The growing cost of poor Wi-Fi management
Poor Wi-Fi management could cost mobile operators $18 billion, according to new research by XCellAir in partnership with independent telecoms analyst Real Wireless.
The study highlights how poor management of Wi-Fi assets limits the usefulness of these assets, particularly in dense urban environments where many access points are deployed to serve large numbers of users and large volumes of data.
Interference between these access points, and minimal spectrum management, means that the user experience is often sub-optimal, the study shows.
Furthermore, the research found nearly all (92%) access points do not adjust their operating frequency, no matter how badly performance is degraded by interference.
It also found that on average, two channels worth of bandwidth is unused at any given time, despite congestion and interference.
Each channel equates to 50MBps of idle bandwidth totalling 100MBps unused.
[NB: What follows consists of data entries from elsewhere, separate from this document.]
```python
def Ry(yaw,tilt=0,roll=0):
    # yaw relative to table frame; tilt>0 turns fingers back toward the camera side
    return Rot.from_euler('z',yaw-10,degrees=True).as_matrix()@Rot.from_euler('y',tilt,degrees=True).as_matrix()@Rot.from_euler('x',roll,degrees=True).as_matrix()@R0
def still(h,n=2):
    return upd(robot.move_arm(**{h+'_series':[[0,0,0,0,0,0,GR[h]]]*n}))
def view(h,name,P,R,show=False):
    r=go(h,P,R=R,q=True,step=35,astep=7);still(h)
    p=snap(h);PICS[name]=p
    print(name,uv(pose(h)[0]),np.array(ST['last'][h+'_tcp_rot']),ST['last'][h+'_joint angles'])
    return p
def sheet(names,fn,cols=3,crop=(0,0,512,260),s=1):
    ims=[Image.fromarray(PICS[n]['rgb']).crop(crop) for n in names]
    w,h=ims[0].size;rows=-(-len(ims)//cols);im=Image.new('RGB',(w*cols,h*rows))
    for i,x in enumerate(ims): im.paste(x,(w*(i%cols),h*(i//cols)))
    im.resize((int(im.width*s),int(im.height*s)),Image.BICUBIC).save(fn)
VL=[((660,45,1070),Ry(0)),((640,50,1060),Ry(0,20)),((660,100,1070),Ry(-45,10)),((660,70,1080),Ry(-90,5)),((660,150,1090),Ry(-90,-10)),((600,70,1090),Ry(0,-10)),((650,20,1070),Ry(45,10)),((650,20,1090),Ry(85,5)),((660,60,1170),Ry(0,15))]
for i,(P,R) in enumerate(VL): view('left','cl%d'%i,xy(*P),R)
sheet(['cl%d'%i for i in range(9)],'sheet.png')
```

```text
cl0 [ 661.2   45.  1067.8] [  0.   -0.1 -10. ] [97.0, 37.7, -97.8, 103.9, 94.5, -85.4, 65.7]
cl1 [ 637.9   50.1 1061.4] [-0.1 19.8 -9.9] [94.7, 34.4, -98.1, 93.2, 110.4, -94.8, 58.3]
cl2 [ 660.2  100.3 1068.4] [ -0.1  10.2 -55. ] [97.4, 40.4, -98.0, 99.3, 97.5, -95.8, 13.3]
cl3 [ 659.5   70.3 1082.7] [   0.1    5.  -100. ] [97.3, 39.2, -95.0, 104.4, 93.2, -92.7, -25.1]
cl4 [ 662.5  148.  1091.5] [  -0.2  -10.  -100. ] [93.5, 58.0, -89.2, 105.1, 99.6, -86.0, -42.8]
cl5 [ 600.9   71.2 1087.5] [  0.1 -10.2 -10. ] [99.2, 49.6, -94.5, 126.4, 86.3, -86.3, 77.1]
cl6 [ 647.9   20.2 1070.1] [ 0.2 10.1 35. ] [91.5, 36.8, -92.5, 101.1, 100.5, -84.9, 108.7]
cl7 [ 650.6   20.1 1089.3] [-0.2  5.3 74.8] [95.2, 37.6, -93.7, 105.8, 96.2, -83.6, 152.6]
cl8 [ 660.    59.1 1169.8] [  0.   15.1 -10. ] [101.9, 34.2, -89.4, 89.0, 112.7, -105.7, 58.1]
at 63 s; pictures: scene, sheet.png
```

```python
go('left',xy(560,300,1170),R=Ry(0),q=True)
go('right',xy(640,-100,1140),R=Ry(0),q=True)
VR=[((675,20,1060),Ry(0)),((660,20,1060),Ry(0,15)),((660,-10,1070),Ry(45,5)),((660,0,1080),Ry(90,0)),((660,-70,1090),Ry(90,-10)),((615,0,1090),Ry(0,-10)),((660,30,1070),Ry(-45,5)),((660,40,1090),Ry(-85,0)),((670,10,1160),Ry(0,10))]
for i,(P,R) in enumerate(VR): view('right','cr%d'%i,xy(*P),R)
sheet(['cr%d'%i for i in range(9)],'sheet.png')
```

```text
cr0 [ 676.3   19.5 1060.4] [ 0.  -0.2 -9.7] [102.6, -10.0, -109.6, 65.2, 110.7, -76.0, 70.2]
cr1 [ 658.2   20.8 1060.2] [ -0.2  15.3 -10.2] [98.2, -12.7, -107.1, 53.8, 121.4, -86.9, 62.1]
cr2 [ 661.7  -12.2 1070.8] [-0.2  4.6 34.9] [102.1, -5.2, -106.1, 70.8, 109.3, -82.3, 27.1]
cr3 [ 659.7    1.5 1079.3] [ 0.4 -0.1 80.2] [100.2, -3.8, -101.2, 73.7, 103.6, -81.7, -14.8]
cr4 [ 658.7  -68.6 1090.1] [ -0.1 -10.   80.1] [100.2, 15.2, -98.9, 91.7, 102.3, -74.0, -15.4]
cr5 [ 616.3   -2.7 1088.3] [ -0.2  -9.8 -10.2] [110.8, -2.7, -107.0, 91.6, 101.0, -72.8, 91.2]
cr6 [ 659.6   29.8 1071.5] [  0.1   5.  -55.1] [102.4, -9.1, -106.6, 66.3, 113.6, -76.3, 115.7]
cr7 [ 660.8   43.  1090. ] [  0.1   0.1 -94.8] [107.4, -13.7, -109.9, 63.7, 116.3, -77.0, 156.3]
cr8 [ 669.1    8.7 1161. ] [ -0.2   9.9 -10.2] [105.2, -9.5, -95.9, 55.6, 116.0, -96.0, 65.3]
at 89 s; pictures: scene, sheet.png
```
In practical terms, this is enough latent capacity to concurrently stream 25 HD videos, or more than 3000 HD voice calls, says Real Wireless.
Given these inefficiencies and the potential for improvement, Real Wireless developed a cost model of an operator that ignored these issues, and compared that model against one that could effectively manage interference and spectrum utilisation across Wi-Fi assets.
Such an operator would maximise the efficiency of its Wi-Fi network by using automatic, intelligent and scalable interference and radio resource management and fault avoidance techniques, says Real Wireless.
Using a five-year model of a large operator with 25% market share, the net present contribution of operational savings and new service revenues amounted to $374 million over five years.
This was made up of:
- Cost savings, which amounted to $71 million. These largely come from reductions in the total cost of core network transport due to the greater offload that better Wi-Fi management can facilitate, says Real Wireless.
- New services, which contributed $303 million. This is the result of using offload to mitigate capacity constraint, maintain QoE and bring down the incremental cost of capacity. The reduction in capacity costs means savings can be passed on to attract price sensitive users.
When scaled to the top ten financial centres across the globe, the opportunity for all operators equates to $17.9bn over five years, according to Real Wireless.
"Our study reveals the destructive impact of poor Wi-Fi QoE management in cannibalising valuable network capacity," says Simon Saunders, Real Wireless director of technology.
"Carrier Wi-Fi technology is central to supporting most global 4G, and ultimately 5G, network architectures to deliver the best possible user experience. This is especially important in dense urban areas.
"It is therefore critical that operators take action to ensure Wi-Fi does not become the weak link and prevent service differentiation," he says.
Operators looking to launch carrier Wi-Fi as a way to monetise new and existing customers, as well as introduce new 'quad-play' services, face significant challenges in giving customers the quality of service expected, says Real Wireless.
These challenges are quite different to those of a licenced cellular network – where standards for spectrum, interference and radio resource management for cellular networks are carefully defined, and these networks are designed and optimised by operators to allow multiple technologies and cell types to coexist.
Wi-Fi spectrum is, in contrast, a 'wild west' accessible to all, with very little provision for management within standards, often resulting in poor service, says Real Wireless.
"It's important that operators don't see unlicensed spectrum as unmanageable spectrum," says Narayan Menon, XCellAir founder and CTO.
"Wi-Fi offload is already a major technique for operators to increase the capacity of data that they can deal with - but it has been used more as a 'sticking plaster' than as an integral part of the network.
"For Wi-Fi offload to be truly valuable, the customers' quality of service needs to be just as good as it would be on the cellular network, rather than a second-class network customers are stuck with when data demand is high.
"Operators must consider unregulated and unlicensed spectrum as another asset in their radio network, and must manage it appropriately or fail to maximise its revenue and service potential," says Menon.